Foi uma oportunidade para estar onde a história está, e foi um prazer ficar a perceber mais sobre o processo de concepção, construção e fabricação do microcarro português Sado/550, pelo Entreposto.

Grande parte do tempo da conferência foi ocupado por Carlos Galamba, o designer do projecto. Foi feito o enquadramento do porquê da presença do Sado/550 na SNBA, seguindo-se relatos de uma série de factos, acontecimentos, peripécias e histórias sobre o Sado/550 que remontam à década de 70 e de 80 do século passado.

Mas a coisa não ficou por aqui, pois ainda foram apresentadas informações sobre a evolução que era prevista para o Sado/550, mas que infelizmente não viu a luz do dia!

À medida que tudo ia sendo explicado, foram apresentadas muitas (e boas!) fotografias de esboços, desenhos, testes, versões, evoluções, etc... do Sado/550.
É o que faz não se querer ser uma simples roda dentada do sistema! A tal de que falei antes.

Depois foi possível ouvir Teófilo Santos, que recentemente editou o livro "Sado 550 - O microcarro português", fazendo uma abordagem mais pessoal sobre o seu envolvimento com o Sado/550, bem como sobre aspectos mais relacionados com o depois do final da fabricação do Sado/550.
Houve ainda algum espaço para perguntas no final do evento, feitas pelas pessoas presentes. No entanto, e agora vou ser parcial, soube a pouco.
E soube a pouco porque foram 2 ou 3 perguntas, que Frederico Duarte (o curador do evento) permitiu. Certamente um facto decorrente do tempo previsto para a conferência ter sido ultrapassado, mas eu fiquei sem poder perguntar onde é que os Ximba tinham o travão de mão (sei que pode parecer um aspecto ridículo, mas um dia entenderão que faz sentido o que digo...). Mas nada como fazer as coisas dentro do que está estabelecido, como falei no início deste texto! Assim pode-se ir muito longe.

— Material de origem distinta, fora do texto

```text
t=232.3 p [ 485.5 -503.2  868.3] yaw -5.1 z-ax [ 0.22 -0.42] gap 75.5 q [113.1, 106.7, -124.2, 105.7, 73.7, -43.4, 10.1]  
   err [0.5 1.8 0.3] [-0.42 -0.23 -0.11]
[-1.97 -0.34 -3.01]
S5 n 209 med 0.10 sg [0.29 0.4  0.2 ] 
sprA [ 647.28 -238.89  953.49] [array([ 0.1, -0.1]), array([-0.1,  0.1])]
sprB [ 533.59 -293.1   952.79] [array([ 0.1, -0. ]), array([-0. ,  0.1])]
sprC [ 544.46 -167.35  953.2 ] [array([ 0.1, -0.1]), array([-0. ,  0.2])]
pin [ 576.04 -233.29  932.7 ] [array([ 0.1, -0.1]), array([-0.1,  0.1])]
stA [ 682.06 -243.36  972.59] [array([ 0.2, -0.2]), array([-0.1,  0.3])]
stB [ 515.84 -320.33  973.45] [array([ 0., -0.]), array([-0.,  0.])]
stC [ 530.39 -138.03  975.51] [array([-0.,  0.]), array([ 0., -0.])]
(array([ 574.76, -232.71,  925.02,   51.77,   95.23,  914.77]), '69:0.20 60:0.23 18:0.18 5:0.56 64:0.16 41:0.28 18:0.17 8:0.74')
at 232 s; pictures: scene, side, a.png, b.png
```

Finalizada a conferência foi possível comprar o livro recentemente editado e ver o Sado/550 de segunda série que estava em exposição no edifício da SNBA.
Termino dizendo que muitas das fotografias com desenhos e imagens de Sado/550 que apresentamos junto com este texto, viram a luz do dia graças a Carlos Galamba, a quem deixamos o nosso agradecimento. 

Agora que chegaram ao fim deste texto, acho que podem fazer uma pesquisa na Internet e ver se algum dos meios de comunicação social de massas se deu a trabalho de falar deste evento de uma maneira pessoal, ou individual... Ou se só se limitaram a transcrever a press release enviada pela organização do evento...
Antes doente e malfeitor, do que certinho e sem sabor!